Frank Moormann, Trainer der SG Ruhrtal: „Ich bin stolz und überglücklich, dass wir mit diesem überzeugenden Auftritt den Sprung in die Landesliga vorzeitig perfekt gemacht haben. Wir sind zwar nicht die am besten besetzte, aber konstanteste Mannschaft und haben alle zehn Nachbarschaftsduelle eindeutig gewonnen. Das wird ein Abenteuer, in das wir mit viel Respekt, aber auch Selbstvertrauen gehen. Wir sind mit in der Entwicklung dieser jungen Truppe, die komplett zusammenbleibt, noch keineswegs am Ende.“

Thomas Weber, Vorsitzender der SG Ruhrtal: „Wir freuen uns riesig mit den Handballern, dass sie sich genau 30 Jahre nach dem letzten Landesliga-Aufstieg wieder für diese attraktive Klasse qualifiziert haben. Es ist ein tolles Gefühl, erstmals die Nummer eins in der Region zu sein. Wir schauen jetzt mutig nach vorne. Ich halte die Mannschaft selbst ohne auswärtige Verstärkungen für fähig, in der Landesliga mitzuhalten.“

Matthias Klute, Herrenwart der SG Ruhrtal: „Ein Traum ist wahr geworden. Es war unser erklärtes Saisonziel, mit den Damen und Herren in die Landesliga aufzusteigen. Dass wir das binnen zwei Wochen geschafft und dabei so viel Begeisterung hervorgerufen haben, macht diese Erfolge doppelt schön. Ich hatte im Vorfeld Respekt vor den zahlreichen Derbys, aber gerade in diesen Partien hat die Mannschaft stets ihr oberes Leistungslevel erreicht und das gegen den VfS Warstein noch einmal eindrucksvoll untermauert. Wir werden das Festzelt nicht abbauen und nächste Woche eine große Aufstiegsfeier machen. Vielleicht kommt die Mannschaft ja sogar als Meister vom letzten Punktspiel aus Ferndorf zurück.“

Dominik Baack, Trainer des VfS Warstein: „Ruhrtal hat absolut verdient gewonnen und steigt zurecht auf. Die Mannschaft wird es in der Landesliga aber schwer haben, wenn es keine Verstärkungen gibt.“

Kommentar von Philipp Bülter

Die SG Ruhrtal ist jetzt die Nummer eins

Der zweite Matchball sitzt: Die Handballer der SG Ruhrtal feiern nach 30 Jahren die Rückkehr in die Landesliga. Grund genug für eine große Party in und um Oeventrop und Freienohl, die sich die Handball-Spielgemeinschaft der Hauptvereine TuS Oeventrop und TuRa Freienohl total verdient hat.

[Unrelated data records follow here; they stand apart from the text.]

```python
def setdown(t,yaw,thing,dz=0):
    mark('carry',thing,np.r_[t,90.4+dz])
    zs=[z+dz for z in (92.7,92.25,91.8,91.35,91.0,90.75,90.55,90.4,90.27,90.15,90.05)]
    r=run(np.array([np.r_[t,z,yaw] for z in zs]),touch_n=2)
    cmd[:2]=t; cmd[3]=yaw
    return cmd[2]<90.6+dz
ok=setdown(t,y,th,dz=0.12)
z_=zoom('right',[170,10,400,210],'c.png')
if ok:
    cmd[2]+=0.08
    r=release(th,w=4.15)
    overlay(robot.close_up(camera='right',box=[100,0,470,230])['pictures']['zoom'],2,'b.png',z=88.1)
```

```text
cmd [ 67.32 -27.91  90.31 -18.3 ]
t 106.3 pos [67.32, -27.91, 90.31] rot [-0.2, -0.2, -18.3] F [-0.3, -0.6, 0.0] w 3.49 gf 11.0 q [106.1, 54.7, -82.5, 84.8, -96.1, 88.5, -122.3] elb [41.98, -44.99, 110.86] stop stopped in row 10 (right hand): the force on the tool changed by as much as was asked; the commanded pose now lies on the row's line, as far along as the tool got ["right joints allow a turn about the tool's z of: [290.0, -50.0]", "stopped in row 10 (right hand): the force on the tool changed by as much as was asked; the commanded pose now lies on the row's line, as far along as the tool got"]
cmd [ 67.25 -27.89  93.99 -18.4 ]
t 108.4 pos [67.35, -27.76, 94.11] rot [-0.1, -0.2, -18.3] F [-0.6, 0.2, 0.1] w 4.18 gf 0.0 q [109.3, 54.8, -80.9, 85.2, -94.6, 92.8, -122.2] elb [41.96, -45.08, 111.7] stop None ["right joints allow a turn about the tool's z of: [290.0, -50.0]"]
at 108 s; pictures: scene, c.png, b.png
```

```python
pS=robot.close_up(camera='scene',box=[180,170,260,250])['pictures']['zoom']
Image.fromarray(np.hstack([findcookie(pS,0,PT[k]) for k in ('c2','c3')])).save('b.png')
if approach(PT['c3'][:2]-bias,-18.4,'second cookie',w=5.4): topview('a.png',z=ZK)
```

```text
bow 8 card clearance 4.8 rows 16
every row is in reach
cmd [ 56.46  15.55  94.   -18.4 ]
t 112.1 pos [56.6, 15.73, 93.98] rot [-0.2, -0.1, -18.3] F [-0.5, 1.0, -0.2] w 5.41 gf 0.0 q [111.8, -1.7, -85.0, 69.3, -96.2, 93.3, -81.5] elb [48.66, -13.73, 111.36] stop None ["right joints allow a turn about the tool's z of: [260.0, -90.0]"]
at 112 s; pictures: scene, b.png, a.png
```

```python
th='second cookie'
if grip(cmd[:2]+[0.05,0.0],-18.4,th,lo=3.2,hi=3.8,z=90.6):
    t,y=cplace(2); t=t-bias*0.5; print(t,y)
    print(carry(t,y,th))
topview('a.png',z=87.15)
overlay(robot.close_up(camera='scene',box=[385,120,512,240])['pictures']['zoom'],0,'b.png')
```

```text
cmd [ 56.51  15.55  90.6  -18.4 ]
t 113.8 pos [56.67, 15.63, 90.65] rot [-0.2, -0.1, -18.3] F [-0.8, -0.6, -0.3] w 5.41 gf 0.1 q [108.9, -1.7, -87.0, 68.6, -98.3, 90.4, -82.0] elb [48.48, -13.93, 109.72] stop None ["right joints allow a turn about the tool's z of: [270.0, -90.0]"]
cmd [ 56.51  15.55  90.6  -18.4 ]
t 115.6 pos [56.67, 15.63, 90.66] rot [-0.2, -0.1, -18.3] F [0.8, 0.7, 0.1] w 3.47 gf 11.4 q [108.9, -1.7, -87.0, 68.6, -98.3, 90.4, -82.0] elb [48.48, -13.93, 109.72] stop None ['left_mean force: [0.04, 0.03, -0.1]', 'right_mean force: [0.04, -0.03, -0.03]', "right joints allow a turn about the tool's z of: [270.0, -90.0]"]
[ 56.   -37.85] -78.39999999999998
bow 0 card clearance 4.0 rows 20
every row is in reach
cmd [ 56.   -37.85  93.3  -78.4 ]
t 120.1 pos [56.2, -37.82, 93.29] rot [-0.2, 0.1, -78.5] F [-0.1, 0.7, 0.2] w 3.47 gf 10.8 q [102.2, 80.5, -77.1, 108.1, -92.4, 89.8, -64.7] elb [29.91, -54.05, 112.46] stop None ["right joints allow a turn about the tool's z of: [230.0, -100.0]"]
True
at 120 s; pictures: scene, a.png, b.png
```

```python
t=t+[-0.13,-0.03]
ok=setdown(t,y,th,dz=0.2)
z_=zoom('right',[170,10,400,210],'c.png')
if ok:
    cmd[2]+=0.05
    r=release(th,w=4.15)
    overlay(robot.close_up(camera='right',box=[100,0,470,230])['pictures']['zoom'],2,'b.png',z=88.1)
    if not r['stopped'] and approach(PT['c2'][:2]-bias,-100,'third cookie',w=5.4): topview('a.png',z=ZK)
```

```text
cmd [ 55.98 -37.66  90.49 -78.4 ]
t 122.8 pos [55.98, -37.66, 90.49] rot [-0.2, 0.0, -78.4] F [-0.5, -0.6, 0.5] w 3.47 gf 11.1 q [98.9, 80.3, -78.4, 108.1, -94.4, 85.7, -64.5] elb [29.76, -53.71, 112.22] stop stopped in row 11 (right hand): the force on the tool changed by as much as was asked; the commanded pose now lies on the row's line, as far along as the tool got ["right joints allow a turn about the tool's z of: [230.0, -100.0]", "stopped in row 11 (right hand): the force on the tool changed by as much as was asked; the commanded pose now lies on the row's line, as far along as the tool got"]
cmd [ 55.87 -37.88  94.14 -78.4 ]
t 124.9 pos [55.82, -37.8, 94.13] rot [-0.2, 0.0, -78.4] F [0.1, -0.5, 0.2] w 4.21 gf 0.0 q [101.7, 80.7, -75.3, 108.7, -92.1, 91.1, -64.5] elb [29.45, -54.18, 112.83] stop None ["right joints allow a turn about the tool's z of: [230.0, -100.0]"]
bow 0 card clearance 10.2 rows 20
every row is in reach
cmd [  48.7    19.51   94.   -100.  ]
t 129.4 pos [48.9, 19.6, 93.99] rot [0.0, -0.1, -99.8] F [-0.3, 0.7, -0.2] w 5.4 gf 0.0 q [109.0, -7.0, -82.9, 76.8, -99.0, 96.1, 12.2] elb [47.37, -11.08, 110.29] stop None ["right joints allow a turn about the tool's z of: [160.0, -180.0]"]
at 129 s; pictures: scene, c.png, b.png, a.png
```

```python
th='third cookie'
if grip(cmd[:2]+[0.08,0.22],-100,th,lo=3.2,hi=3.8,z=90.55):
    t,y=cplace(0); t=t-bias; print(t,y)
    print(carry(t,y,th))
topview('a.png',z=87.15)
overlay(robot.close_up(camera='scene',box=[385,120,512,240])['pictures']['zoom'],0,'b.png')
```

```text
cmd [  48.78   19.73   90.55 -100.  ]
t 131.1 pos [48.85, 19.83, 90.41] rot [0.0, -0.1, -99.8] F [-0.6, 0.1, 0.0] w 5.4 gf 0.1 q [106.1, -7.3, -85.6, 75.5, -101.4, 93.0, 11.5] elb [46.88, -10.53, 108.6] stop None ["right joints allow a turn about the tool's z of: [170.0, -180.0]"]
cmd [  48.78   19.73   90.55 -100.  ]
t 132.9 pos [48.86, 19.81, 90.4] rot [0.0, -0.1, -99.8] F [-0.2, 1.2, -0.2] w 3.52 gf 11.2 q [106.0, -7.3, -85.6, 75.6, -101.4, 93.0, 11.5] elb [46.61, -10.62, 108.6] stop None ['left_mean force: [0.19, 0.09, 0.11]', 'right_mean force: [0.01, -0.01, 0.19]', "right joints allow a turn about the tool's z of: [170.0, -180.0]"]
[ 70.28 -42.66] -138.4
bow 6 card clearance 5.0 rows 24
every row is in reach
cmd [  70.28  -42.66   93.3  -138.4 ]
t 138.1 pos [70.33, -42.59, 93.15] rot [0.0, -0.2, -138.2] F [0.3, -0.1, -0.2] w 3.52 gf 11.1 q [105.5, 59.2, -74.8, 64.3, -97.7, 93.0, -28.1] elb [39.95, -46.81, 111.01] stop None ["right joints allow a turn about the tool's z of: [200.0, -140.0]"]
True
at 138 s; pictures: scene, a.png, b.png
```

Das Team von Trainer Frank Moormann bediente sich in dieser Saison einer auf den ersten Blick einfachen Erfolgsformel: viel Fleiß, harte Arbeit und konstante Qualität. Die Mannschaft gönnte sich sogar in der Weihnachtszeit nur eine Woche Urlaub, überstand Rückschläge wie das Verpassen des ersten Aufstiegs-Matchballs bei der HSG Hohenlimburg II mühelos und bewies vor allem in den Derbys ihre große Klasse.

Nach zehn Siegen in zehn Lokalduellen gegen den TV Arnsberg, HV Sundern, TV Neheim, TV Wickede und VfS Warstein steht zu Recht der Aufstieg. Ferner steigt die SG Ruhrtal nun zur Nummer eins im heimischen Herren-Handball auf – mehr als nur eine Randnotiz.